Prove that $n\log(n)-n+1 \leq \log(n!) \leq (n+1)\log(n+1)-(n+1)-(2\log(2)-2)$.
Approximating $\int_{1}^{n}\log(x)dx$ using a riemman sum at right endpoints is $\log(2) + \log(3)+\dots +\log(n) = \log(n!)$ which overestimates so the claim for the lower bound follows. For the upper bound we integrate $\int_{2}^{n+1}\log(x)dx$.
I can prove the upper bound if I can show that $\log(1+\frac{1}{n}) \leq \frac{1}{n}$. I know that the Taylor expansion of $\log(1+\frac{1}{n})$ is an alternating series but I am not sure how to show this.

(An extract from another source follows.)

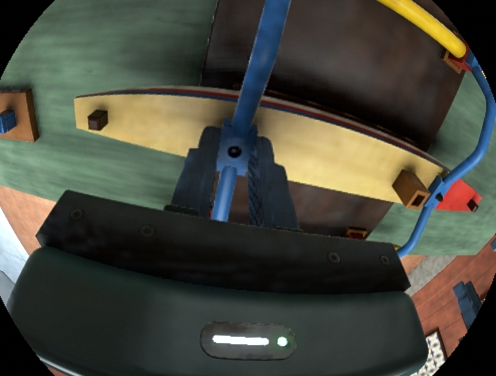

I hope someone can provide some guidance and also clarify why is
$\int_{1}^{n}\log(x)dx \leq \int_{2}^{n+1}\log(x)dx$. Is this because $\log(x)$ is an increasing function?
Answer
The fact that $\log(1+x) \leq x$ for $x>-1$ is a consequence of just concavity, no higher than second derivatives are required. This is a general principle: concave functions lie below their tangent lines.
In general for an increasing function $f$ and a fixed $b>0$, $F(a)=\int_a^{a+b} f(x) dx$ is an increasing function of $a$ (when it makes sense). Thus in your case it is important that the lengths of the two intervals of integration are the same.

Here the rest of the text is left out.